Il a suggéré la mise en place de mécanismes de financement, notamment à travers certaines taxes sur des produits divers, afin d’encourager les auteurs et de favoriser l’adaptation des œuvres littéraires en formats audiovisuel et cinématographique. Il s’est engagé à transmettre ces propositions aux décideurs.
Interrogée sur les raisons qui l’ont poussée à aborder un sujet aussi délicat, Jeanne d’Arc Nduwayo a expliqué : « J’observe ce qui se passe dans la société. Les faits sociaux me montrent qu’il y a quelque chose qui ne va pas. Comme artiste, j’ai dû prendre mon courage à deux mains pour parler de ces choses qui sont tues, des choses que les gens n’aiment pas aborder à haute voix, alors qu’elles causent, au final, de graves problèmes dans les foyers. L’amant de maman raconte notamment l’histoire de relations extra-conjugales ».
Elle précise le message central de son roman : « Vous trouverez les conséquences néfastes des relations extra-conjugales dans ce livre. Le message est d’éviter, de bannir ces relations qui nous déstabilisent, qui nous empêchent de rester sur le droit chemin, qui freinent le développement et qui nous déconcentrent même dans notre travail ».
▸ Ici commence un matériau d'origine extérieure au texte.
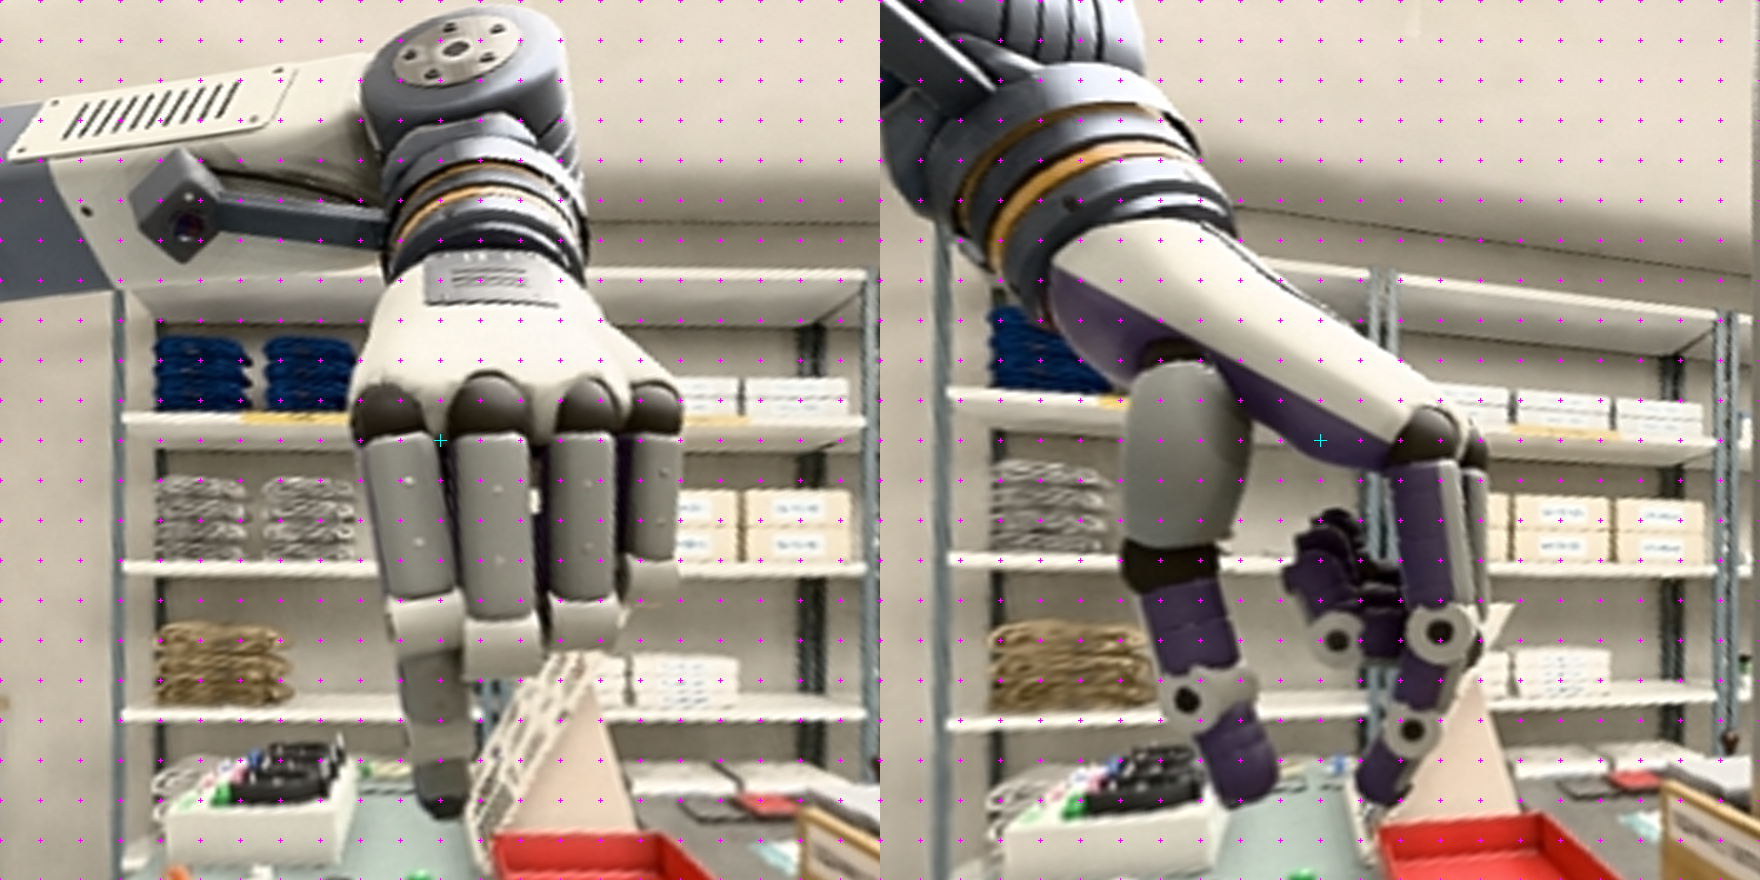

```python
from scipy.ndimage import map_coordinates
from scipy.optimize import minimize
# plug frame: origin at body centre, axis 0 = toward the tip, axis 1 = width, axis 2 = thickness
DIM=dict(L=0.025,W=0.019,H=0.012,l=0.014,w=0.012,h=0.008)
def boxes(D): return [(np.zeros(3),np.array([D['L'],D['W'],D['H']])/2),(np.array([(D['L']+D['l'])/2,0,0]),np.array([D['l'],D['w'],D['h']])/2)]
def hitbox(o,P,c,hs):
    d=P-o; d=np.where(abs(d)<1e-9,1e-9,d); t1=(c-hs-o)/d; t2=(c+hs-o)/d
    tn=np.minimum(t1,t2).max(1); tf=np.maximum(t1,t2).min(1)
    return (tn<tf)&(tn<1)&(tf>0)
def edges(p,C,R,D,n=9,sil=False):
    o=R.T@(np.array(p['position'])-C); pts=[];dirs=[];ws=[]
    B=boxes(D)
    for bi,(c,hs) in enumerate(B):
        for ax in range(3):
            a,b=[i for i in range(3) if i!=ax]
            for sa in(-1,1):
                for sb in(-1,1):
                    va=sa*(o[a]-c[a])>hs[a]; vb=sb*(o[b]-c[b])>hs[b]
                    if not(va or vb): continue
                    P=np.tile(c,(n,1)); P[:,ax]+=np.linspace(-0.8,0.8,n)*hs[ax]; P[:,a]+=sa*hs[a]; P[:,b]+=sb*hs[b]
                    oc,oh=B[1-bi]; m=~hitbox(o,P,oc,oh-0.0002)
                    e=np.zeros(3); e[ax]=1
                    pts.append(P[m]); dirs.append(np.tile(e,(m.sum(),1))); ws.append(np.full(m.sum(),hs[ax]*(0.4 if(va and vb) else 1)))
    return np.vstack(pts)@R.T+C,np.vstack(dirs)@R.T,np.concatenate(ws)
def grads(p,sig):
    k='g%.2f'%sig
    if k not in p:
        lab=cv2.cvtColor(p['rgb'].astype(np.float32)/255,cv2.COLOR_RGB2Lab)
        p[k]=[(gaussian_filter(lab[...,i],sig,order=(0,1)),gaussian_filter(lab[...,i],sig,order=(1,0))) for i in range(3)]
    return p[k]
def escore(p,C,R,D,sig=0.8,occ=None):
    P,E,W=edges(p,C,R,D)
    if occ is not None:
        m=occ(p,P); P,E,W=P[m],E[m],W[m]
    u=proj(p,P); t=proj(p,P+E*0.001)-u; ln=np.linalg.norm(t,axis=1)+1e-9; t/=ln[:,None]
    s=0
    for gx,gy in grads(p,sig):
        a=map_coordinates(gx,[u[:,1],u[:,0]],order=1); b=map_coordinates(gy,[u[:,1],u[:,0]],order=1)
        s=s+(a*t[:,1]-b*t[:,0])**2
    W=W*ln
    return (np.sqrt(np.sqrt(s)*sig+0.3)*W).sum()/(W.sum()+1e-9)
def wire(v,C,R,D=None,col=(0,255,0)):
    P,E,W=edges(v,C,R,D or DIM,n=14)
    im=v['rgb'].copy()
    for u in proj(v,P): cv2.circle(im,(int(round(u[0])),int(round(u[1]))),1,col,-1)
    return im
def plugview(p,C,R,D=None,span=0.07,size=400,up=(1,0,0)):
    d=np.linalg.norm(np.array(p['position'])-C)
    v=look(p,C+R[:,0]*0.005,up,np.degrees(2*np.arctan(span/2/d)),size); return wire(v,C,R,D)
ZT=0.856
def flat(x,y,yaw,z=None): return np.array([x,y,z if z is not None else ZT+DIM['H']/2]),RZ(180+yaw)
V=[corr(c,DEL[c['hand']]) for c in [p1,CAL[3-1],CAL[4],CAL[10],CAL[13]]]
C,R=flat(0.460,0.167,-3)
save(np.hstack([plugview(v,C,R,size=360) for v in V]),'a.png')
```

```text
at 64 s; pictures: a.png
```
Pour l’auteure, ces pratiques ne doivent en aucun cas être encouragées. « Les relations extra-conjugales ne sont pas du tout à encourager, et c’est ce que je montre clairement dans ce roman », insiste-t-elle.
« Nous sommes en train de perdre des jeunes bien formés »
Jeanne d’Arc Nduwayo a également exprimé sa préoccupation face au désintérêt croissant de la jeunesse pour la lecture. « Les élèves et les étudiants ne lisent plus, et cela entraîne une baisse du niveau scolaire et de la capacité de compréhension. Nous sommes en train de perdre des jeunes bien formés, une véritable élite, parce que la lecture, qui devait leur donner plus de connaissances, est négligée », déplore-t-elle.
Selon elle, le livre demeure un pilier essentiel du développement. « Il faut d’abord soigner la base, qui est l’éducation. Et l’outil le plus important de l’enseignement, c’est le livre. Il faut que le livre retrouve sa place auprès des autorités publiques afin que sa valeur soit réellement reconnue », affirme-t-elle.
L’écrivaine souligne enfin que la lecture ouvre l’esprit, renforce l’analyse critique et permet de tirer des leçons des expériences d’ailleurs, contribuant ainsi au progrès du pays. Elle nourrit également le rêve de voir ses œuvres adaptées au cinéma, au théâtre et à d’autres formats audiovisuels, afin d’atteindre un public plus large.
Jeanne d’Arc Nduwayo lance un appel à la jeunesse : aimer la lecture et oser écrire. « Les jeunes ont des réussites, des échecs, des histoires à raconter. Il faut qu’ils prennent la plume et qu’ils racontent », exhorte-t-elle.